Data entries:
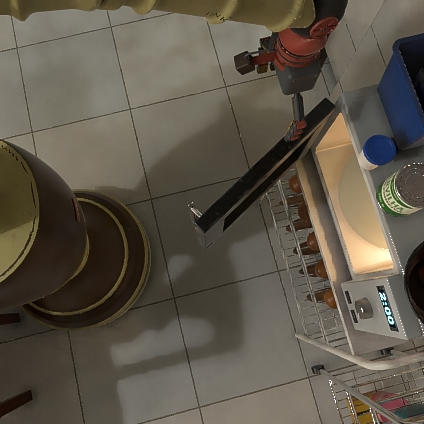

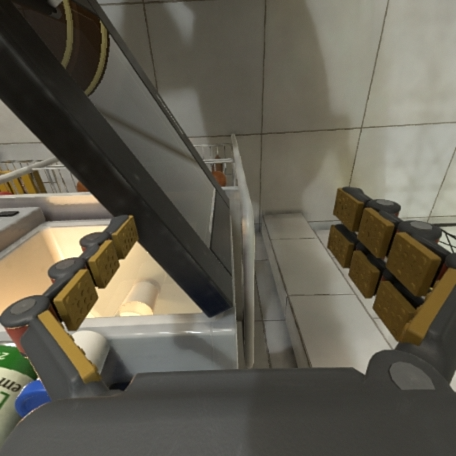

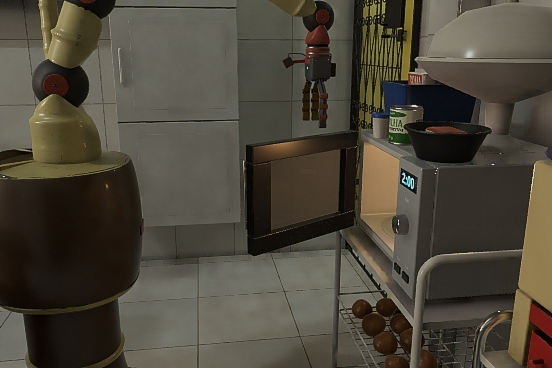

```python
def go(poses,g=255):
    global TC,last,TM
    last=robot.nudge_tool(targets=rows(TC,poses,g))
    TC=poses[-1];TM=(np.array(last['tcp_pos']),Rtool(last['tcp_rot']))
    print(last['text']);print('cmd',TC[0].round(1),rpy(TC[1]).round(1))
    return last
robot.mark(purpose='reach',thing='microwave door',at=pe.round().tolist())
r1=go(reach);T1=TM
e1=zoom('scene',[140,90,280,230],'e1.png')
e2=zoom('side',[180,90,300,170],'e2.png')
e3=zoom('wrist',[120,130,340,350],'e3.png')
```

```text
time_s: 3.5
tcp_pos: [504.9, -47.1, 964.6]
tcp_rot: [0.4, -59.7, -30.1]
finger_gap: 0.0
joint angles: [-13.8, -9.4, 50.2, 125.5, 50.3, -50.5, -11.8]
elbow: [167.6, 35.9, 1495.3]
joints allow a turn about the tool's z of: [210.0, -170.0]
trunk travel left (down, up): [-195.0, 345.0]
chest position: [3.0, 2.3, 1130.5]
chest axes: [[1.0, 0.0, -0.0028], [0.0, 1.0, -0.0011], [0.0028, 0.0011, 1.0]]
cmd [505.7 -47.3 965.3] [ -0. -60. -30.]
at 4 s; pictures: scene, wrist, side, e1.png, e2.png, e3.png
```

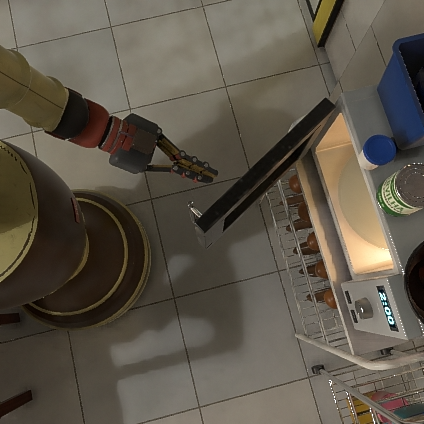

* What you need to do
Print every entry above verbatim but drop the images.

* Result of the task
```python
def go(poses,g=255):
    global TC,last,TM
    last=robot.nudge_tool(targets=rows(TC,poses,g))
    TC=poses[-1];TM=(np.array(last['tcp_pos']),Rtool(last['tcp_rot']))
    print(last['text']);print('cmd',TC[0].round(1),rpy(TC[1]).round(1))
    return last
robot.mark(purpose='reach',thing='microwave door',at=pe.round().tolist())
r1=go(reach);T1=TM
e1=zoom('scene',[140,90,280,230],'e1.png')
e2=zoom('side',[180,90,300,170],'e2.png')
e3=zoom('wrist',[120,130,340,350],'e3.png')
```

```text
time_s: 3.5
tcp_pos: [504.9, -47.1, 964.6]
tcp_rot: [0.4, -59.7, -30.1]
finger_gap: 0.0
joint angles: [-13.8, -9.4, 50.2, 125.5, 50.3, -50.5, -11.8]
elbow: [167.6, 35.9, 1495.3]
joints allow a turn about the tool's z of: [210.0, -170.0]
trunk travel left (down, up): [-195.0, 345.0]
chest position: [3.0, 2.3, 1130.5]
chest axes: [[1.0, 0.0, -0.0028], [0.0, 1.0, -0.0011], [0.0028, 0.0011, 1.0]]
cmd [505.7 -47.3 965.3] [ -0. -60. -30.]
at 4 s; pictures: scene, wrist, side, e1.png, e2.png, e3.png
```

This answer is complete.